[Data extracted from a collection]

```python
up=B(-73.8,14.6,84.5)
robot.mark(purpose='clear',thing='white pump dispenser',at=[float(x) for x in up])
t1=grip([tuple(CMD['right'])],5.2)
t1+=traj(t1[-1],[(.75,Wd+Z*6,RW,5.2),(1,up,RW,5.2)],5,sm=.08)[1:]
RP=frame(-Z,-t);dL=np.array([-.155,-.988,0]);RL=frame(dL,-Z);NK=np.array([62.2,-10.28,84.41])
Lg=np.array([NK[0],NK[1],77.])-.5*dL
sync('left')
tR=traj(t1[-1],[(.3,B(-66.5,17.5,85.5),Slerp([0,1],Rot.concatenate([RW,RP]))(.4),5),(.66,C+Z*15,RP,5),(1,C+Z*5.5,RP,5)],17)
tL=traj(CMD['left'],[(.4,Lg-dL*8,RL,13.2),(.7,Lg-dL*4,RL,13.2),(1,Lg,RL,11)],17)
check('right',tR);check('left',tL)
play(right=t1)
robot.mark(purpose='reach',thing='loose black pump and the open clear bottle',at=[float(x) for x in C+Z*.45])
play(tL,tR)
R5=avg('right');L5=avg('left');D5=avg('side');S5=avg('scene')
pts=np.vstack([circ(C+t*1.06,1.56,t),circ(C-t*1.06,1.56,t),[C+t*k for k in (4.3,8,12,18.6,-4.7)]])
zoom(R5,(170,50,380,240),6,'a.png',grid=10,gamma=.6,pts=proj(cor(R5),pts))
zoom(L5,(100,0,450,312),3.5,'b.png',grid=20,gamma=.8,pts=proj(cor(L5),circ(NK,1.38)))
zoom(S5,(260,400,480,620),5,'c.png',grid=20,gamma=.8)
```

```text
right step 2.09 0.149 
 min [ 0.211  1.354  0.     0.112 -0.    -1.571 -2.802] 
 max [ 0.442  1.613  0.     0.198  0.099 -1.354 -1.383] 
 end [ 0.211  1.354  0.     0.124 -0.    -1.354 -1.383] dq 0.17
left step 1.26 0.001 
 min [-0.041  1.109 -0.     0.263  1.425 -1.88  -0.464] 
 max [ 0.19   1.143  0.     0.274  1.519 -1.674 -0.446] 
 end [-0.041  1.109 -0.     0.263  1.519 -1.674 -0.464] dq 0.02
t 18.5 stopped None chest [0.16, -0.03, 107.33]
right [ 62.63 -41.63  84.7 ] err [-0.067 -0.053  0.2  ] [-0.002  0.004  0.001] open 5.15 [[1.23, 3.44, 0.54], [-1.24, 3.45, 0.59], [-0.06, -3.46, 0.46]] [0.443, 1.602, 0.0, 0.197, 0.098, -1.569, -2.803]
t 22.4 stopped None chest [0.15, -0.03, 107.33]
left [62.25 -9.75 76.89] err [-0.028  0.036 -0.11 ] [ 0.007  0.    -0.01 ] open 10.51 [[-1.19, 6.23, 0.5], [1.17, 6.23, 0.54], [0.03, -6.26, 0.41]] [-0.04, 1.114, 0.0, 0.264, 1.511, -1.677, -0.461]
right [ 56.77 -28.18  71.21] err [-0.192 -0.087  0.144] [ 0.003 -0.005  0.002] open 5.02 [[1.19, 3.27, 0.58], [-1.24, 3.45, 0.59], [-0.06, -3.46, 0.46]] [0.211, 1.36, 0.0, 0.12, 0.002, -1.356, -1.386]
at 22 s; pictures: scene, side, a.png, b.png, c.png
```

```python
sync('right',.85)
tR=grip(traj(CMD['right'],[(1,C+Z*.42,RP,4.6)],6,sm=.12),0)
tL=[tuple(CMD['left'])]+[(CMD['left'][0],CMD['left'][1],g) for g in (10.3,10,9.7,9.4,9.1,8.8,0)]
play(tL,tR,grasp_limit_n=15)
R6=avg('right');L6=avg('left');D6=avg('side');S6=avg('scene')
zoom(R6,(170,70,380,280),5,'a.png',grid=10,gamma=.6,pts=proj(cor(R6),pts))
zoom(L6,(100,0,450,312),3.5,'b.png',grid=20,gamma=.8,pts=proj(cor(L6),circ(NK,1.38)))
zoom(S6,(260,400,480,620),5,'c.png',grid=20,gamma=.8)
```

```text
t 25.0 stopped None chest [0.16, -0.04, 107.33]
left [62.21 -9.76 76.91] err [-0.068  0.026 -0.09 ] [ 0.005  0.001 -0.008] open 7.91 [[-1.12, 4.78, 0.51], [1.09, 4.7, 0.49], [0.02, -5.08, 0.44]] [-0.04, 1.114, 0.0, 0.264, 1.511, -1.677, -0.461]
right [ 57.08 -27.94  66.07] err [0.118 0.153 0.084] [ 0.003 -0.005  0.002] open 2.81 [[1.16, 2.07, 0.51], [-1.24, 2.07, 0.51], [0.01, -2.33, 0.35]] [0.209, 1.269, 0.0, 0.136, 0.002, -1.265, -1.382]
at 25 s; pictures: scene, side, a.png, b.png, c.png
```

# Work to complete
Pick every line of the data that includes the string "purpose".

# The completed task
robot.mark(purpose='clear',thing='white pump dispenser',at=[float(x) for x in up])
robot.mark(purpose='reach',thing='loose black pump and the open clear bottle',at=[float(x) for x in C+Z*.45])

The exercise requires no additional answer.